Programda açılış konuşmasının ardından İl Müftüsü Nuri Değirmenci tarafından “Gelin Birlik Olalım” konulu konferans gerçekleştirildi. Değirmenci, Diyanet İşleri Başkanlığının her yıl Kutlu Doğum Haftasına yönelik bir tema belirlediğini, bu yıl da ‘tevhid ve birlik’ konusunu seçtiğini dile getirerek “Din, iki ana ögeden ibarettir; bunların birisi tevhid, diğeri de risalettir.
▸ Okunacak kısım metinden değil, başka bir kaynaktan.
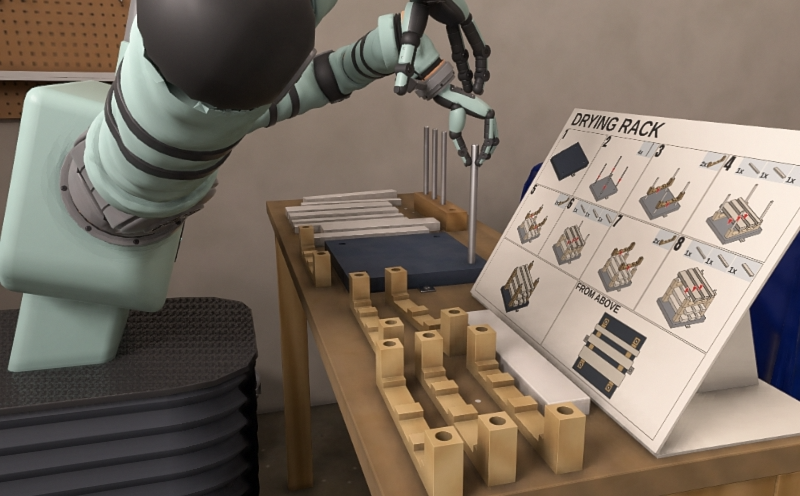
Tevhid, Allah’ı birlemedir; O’nun zatta, sıfatta ve fiilde tek olduğuna inanmaktır. Kuran’da kendini bize tanıtan Allah’a nasıl ibadet edeceğimizi ise risaletten öğreniriz.” dedi. 
“Hadissiz sünnetsiz nesil, Hz. Peygamberin istediği nesil değildir”
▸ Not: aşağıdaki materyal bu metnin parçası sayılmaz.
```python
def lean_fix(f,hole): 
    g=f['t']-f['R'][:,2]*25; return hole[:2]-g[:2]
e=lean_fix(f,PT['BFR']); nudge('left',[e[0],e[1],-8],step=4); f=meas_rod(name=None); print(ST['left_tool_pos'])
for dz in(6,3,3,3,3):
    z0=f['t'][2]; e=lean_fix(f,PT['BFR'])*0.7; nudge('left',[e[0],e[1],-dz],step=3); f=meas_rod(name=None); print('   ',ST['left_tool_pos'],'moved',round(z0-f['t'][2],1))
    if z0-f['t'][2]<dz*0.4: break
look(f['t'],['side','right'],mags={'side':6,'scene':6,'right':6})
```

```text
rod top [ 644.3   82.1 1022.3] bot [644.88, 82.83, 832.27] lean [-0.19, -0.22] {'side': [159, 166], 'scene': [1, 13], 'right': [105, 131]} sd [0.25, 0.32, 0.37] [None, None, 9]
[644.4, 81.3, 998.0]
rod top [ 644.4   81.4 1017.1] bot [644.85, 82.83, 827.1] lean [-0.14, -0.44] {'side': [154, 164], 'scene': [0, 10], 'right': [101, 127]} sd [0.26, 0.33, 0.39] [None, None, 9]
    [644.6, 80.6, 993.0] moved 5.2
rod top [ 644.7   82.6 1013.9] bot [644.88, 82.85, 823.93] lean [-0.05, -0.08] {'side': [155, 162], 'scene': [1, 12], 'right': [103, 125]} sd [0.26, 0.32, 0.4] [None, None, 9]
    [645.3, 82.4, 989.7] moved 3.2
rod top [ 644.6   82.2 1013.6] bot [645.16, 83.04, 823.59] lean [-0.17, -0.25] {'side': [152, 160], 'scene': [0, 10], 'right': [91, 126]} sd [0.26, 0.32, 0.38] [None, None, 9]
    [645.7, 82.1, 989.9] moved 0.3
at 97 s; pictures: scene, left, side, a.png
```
Nuri Değirmenci, Kuran bir teori ise onun pratiğinin Hz. Peygamber olduğunu söyleyerek “Hz. Muhammed, alemlere rahmet olarak gönderilmiştir, asla bir postacı hüviyetinde olmayıp sadece bir aktarıcı değildir. Allah ‘Sen en yüksek ahlak üzeresin’ buyurarak Hz. Peygamberi insanlara ideal örnek olarak sunmuştur. Namazımız, orucumuz, haccımız, hatta arkadaşlığımız O’nunki gibi olmalıdır. Bizler Kuran tarafından tescillenmiş bir Peygamberin ümmeti olarak dünyanın en şanslı insanlarıyız. Biz, ‘Kuran bize yeter’ deyip hadissiz, sünnetsiz bir din anlayışını asla benimsemiyoruz. Böyle bir nesil, Hz. Peygamberin istediği nesil değildir.” diye konuştu.
Değirmenci, Hz. Peygamberin Mekke’den Medine’ye hicretinin ardından Medine’de Müslümanlar arasında kardeşlik tesis ettiğini, diğer insanlarla da Medine Vesikası denilen bir anlaşma yaptığını belirterek “İslam’da ötekileştirme yoktur, beraber yaşama vardır. Şimdiye kadar kurulan tüm İslam devletlerinde bir arada yaşama ve çok kültürlülüğün örneklerini görebiliriz.” dedi.
“Şiddete hayır değil, saygıya evet”
Değirmenci son olarak birkaç lise öğrencisinin üzerinde gördüğü “Kadına şiddete hayır” sloganını İslami bulmadığını, bunun yerine “Kadına saygıya evet” denilmesi gerektiğini ifade ederek Müslümanların dilinin yapıcı ve olumlu olması gerektiğine işaret etti. Değirmenci, Türkiye’de insanların dinle aralarındaki soğukluğu kaldırmasının zamanı geldiğini belirterek konuşmasına son verdi.
Program, Mustafa Dökmen ve Osman Gözel tarafından gerçekleştirilen tasavvuf musikisi konseriyle devam etti. Dökmen ve Gözel; ud, ney ve kudüm eşliğinde “Alma tenden canımı, Adı güzel kendi güzel Muhammed, Sen Sultansın ben kulunum, Ateş-i aşkınla yandır kalbimi, Seni andım dün gece, Gül olanın aslı güldür / Peygamberin nesli güldür, Kimi Ahmed seni uzaktan tanır / Kimi yaklaşır da kör olur gider” adlı ilahileri seslendirdiler.
Salondakilere Hz. Peygambere dair soruların sorularak cevabı bilenlere çeşitli hediyelerin verildiği ve çekilişle beş kişiye tablet dağıtıldığı program, plaket töreniyle sona erdi.
Gül ve Kandil Simidi 
KMÜ Kültür Ahlak ve Medeniyet Öğrenci Topluluğu, Kutlu Doğum nedeniyle Hz. Peygamberi anmak için üniversite yerleşkesinde gül dalı ve kandil simidi dağıttı. Topluluk Başkanı Mehmet Furgan Çörten, “Gül çiçeklerin efendisi, Hz. Muhammed de insanlığın efendisidir.” diyerek kandilin hayatlarımıza her zaman ışık tutması temennisinde bulundu.